Secondo Mauro Favale di “Repubblica”, l’esenzione dell’Ici fa guadagnare alla Chiesa 400milioni, quella dell’Ires fra i 500 e i 900milioni, mentre 1 miliardo arriva dall’8 per mille delle dichiarazioni Irpef. Persino il previsto assoggettamento alla futura imposta locale Imu è stato rattamente tolto dal decreto Tremonti. Non sia mai. La Santa Sede, in modo diretto e indiretto, è proprietaria di un patrimonio immobiliare strepitoso (qualcuno lo dice pari al 20% del totale nazionale) accumulato e stratificato nei secoli, soprattutto a Roma, ma non solo. Si tratta di decine di migliaia di edifici che non hanno fini di culto e di uno stock di aree fabbricabili di grandissimo peso e valore. Quando si tracciò, per le Olimpiadi 1960, la Via Olimpica essa passò, guardo caso, valorizzandoli enormemente, quasi esclusivamente su terreni di proprietà ecclesiastica (come documentarono Giovanni Berlinguer e Piero Della Seta in un libro-inchiesta del tempo). Poi c’è tutta l’area vasta del sommerso e la zona “grigia” delle istituzioni assistenziali rimaste, più o meno, nell’orbita della Chiesa.

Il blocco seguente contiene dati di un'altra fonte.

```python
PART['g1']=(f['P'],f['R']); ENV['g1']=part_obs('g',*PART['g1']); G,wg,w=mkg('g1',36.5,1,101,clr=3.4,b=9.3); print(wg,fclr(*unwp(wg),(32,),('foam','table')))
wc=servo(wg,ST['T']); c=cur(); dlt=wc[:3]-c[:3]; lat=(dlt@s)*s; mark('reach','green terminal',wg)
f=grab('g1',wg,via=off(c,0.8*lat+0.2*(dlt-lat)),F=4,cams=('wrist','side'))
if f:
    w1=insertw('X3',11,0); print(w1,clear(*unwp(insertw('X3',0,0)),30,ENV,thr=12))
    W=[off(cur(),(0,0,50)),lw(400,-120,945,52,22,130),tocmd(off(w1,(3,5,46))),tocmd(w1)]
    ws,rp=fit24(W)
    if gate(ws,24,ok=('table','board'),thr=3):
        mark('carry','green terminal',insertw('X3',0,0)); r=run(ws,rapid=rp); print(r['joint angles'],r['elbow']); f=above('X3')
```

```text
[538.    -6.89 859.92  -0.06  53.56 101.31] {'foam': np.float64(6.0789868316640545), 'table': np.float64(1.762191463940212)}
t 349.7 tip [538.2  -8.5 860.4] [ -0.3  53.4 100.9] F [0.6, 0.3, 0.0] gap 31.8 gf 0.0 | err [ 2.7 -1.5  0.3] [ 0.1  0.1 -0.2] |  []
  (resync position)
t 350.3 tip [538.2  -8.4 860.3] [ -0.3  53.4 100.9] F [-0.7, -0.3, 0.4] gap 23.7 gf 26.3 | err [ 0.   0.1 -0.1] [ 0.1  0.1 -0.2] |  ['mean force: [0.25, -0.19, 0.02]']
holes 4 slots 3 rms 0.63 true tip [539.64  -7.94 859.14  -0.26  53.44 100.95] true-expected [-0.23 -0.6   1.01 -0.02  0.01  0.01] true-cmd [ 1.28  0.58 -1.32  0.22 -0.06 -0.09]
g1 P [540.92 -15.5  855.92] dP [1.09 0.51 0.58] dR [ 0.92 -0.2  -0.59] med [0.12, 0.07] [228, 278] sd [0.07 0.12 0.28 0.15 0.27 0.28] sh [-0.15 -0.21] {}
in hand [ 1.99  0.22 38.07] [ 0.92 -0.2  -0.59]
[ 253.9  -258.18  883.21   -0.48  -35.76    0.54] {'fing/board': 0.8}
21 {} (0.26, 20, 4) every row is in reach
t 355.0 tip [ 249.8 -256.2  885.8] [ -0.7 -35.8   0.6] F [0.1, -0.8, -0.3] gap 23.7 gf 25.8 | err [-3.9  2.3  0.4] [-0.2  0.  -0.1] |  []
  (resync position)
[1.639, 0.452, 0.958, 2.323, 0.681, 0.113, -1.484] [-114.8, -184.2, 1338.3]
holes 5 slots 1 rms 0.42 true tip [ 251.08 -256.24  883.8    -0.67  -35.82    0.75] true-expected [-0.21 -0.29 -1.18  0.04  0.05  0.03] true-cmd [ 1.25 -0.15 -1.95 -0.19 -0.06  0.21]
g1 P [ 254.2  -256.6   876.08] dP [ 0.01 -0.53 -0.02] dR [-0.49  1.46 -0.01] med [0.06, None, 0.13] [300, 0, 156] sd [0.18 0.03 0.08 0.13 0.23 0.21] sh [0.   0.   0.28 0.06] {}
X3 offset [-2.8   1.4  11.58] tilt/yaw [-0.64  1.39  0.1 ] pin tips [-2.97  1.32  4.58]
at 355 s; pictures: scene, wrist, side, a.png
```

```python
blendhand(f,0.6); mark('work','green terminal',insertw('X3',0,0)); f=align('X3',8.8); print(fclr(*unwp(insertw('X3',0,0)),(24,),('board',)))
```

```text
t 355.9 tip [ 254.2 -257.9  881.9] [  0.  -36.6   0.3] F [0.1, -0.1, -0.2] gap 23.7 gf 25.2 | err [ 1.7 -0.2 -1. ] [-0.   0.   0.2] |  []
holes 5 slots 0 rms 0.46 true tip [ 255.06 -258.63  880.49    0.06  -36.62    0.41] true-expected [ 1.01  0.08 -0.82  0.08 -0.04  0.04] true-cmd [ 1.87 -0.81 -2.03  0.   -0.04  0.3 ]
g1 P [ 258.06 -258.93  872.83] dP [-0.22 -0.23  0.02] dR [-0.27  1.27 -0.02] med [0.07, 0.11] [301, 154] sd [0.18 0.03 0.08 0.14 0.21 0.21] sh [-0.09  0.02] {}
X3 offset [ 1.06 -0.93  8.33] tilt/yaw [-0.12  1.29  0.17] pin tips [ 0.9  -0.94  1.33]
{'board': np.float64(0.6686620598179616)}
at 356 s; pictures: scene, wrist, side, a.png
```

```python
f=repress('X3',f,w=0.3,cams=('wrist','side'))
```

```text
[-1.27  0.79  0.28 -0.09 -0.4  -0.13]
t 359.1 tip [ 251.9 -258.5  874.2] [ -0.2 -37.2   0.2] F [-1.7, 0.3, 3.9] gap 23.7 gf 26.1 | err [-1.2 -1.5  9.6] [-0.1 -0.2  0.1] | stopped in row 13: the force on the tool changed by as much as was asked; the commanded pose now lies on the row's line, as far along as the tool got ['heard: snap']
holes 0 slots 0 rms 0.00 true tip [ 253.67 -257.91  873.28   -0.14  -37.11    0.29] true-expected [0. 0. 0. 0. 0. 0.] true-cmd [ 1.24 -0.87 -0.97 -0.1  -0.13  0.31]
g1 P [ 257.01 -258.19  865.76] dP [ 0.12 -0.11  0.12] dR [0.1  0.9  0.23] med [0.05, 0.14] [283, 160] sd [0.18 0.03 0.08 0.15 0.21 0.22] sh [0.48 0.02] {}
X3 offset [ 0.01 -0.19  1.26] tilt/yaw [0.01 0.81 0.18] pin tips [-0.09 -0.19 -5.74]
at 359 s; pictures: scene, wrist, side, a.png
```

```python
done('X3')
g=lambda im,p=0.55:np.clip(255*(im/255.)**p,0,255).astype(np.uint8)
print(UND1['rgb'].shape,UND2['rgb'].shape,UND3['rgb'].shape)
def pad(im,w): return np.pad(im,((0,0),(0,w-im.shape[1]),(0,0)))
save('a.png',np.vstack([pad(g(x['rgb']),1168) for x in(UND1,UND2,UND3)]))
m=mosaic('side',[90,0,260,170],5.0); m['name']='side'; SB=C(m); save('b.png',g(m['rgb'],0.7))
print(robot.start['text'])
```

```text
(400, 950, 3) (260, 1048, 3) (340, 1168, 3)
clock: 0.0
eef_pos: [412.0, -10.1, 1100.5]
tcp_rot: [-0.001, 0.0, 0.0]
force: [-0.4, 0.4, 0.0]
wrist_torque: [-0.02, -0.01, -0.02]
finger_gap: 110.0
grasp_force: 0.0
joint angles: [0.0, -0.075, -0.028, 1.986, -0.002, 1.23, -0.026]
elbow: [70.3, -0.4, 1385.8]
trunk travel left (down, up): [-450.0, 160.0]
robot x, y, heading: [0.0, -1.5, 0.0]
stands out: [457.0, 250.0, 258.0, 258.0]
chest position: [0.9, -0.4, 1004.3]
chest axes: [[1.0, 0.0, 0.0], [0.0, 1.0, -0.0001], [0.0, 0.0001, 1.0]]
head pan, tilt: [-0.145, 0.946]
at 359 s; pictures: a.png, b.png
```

Per esempio, le ex Opere Pie o Istituzioni Pubbliche di Assistenza e Beneficenza (Ipab) che, pubblicizzate da Crispi nel 1890, sono state rimesse in una sorta di limbo evaporando loro e i loro ingenti patrimonii (quelle bolognesi possedevano tutti i terreni lungo la Via Emilia): esse erano quasi 22.000 ai tempi di Crispi; se ne contarono 12.196 nel 1932 (in vista del Concordato del 1929 le fughe dai registri prefettizi si erano molto intensificate); negli anni ’80 si parlava di 6-7.000 Ipab in tutto. Interi quartieri o palazzi, terreni fabbricabili, cinema, supermarket, garage, ecc. Attività che con l’assistenza non c’entrano per nulla. Né, tantomeno, con la religione. Giorni fa il quotidiano dei vescovi, “Avvenire”, ha molto protestato contro i Radicali i quali avevano osato affermare che «basterebbe piazzare in un albergo una “cappellina” per poter dichiarare l’intero complesso adibito al culto». Per le ex Opere Pie bastò per dichiararne il «prevalente carattere educativo- religioso» e quindi evitarne il trasferimento a Comuni e Regioni continuando a lucrare copiose rette di ricovero o salate rette scolastiche. A Roma poi le case generalizie che ospitano ogni anno centinaia di migliaia di turisti risultano circa 200. Quante e quali imposte pagano? Anch’esse sono dedite alla beneficenza o alle opere di culto? Insomma, datemi del laicista, ma nell’evasione deprecata dal cardinal Bagnasco la Santa Sede ha una sua parte. Evidente.